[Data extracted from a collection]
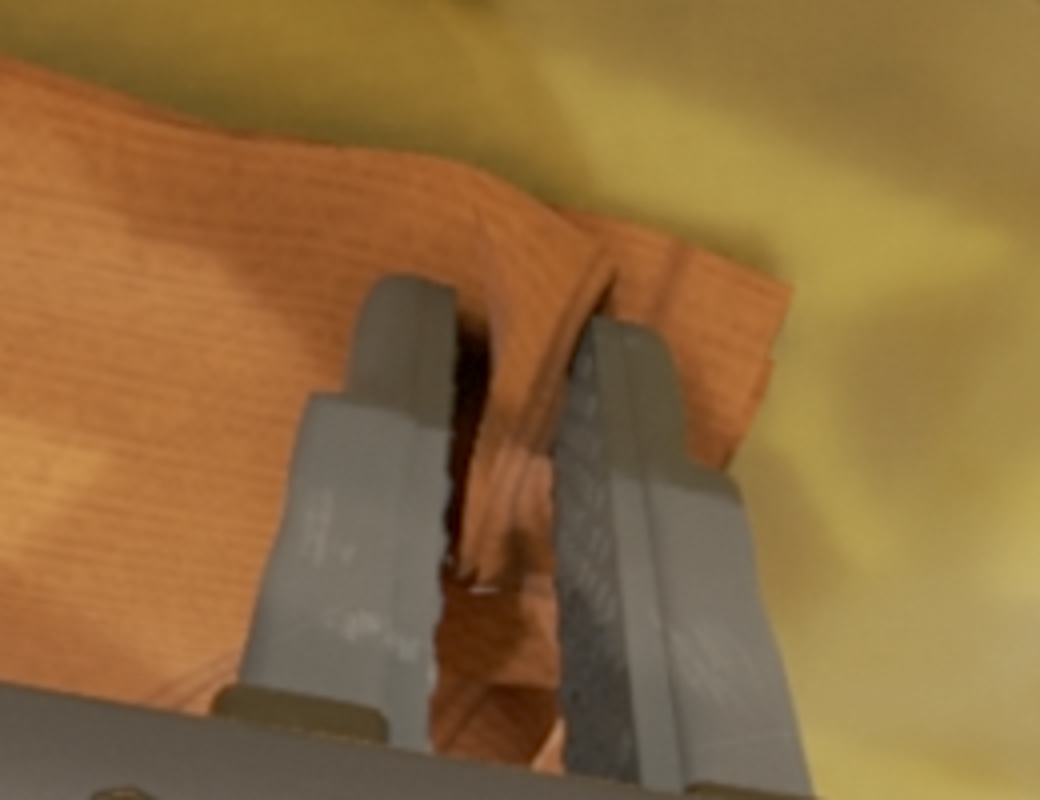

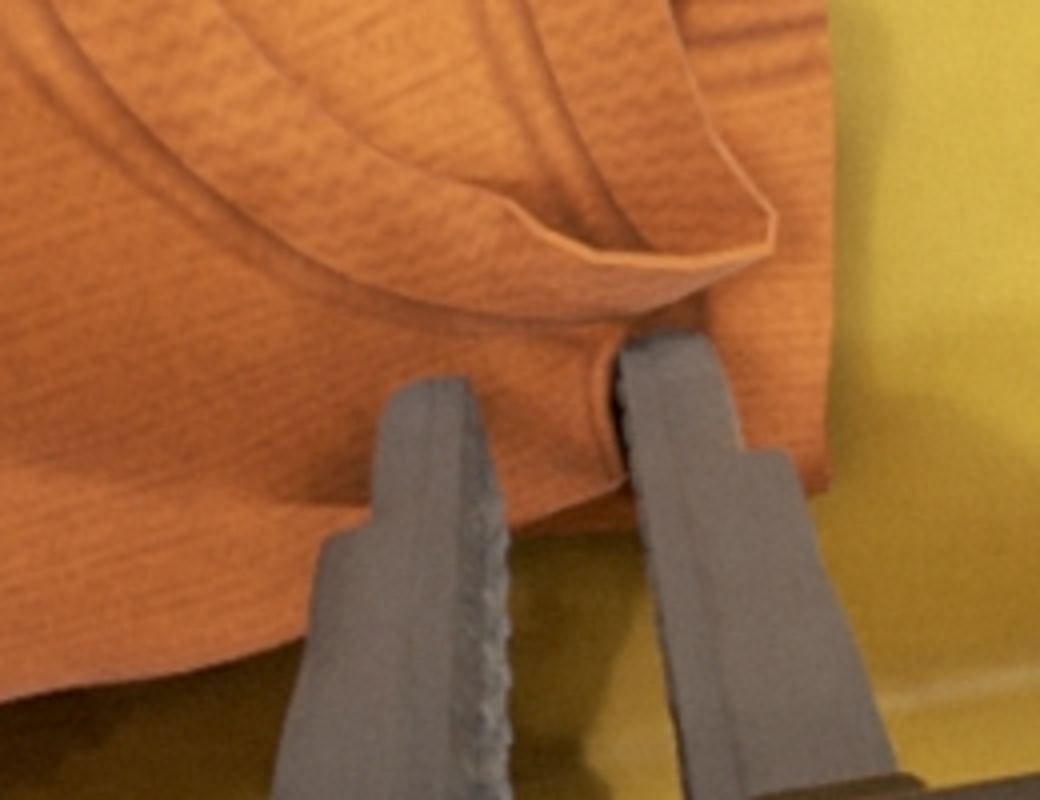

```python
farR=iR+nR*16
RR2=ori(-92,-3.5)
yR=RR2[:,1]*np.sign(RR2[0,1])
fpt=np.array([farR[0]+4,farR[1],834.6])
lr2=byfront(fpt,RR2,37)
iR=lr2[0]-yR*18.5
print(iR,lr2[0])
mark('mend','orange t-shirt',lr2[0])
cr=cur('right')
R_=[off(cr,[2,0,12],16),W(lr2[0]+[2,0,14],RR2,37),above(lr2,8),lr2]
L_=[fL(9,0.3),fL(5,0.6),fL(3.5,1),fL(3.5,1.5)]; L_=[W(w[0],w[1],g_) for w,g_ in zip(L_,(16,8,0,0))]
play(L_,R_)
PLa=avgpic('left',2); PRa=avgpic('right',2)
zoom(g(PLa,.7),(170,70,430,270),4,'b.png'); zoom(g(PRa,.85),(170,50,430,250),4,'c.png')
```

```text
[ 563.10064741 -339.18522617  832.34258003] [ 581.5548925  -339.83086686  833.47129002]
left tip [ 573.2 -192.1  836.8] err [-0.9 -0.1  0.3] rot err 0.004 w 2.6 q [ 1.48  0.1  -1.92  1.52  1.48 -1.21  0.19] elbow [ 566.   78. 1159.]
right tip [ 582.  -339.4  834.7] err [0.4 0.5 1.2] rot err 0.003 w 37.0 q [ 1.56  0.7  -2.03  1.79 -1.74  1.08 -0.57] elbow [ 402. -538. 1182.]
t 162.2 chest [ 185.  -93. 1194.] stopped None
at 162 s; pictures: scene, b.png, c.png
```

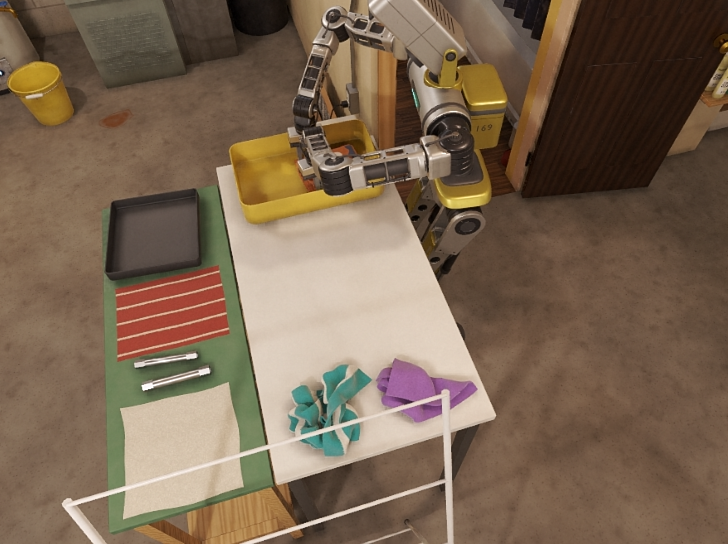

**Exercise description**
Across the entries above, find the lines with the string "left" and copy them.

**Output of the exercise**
PLa=avgpic('left',2); PRa=avgpic('right',2)
left tip [ 573.2 -192.1  836.8] err [-0.9 -0.1  0.3] rot err 0.004 w 2.6 q [ 1.48  0.1  -1.92  1.52  1.48 -1.21  0.19] elbow [ 566.   78. 1159.]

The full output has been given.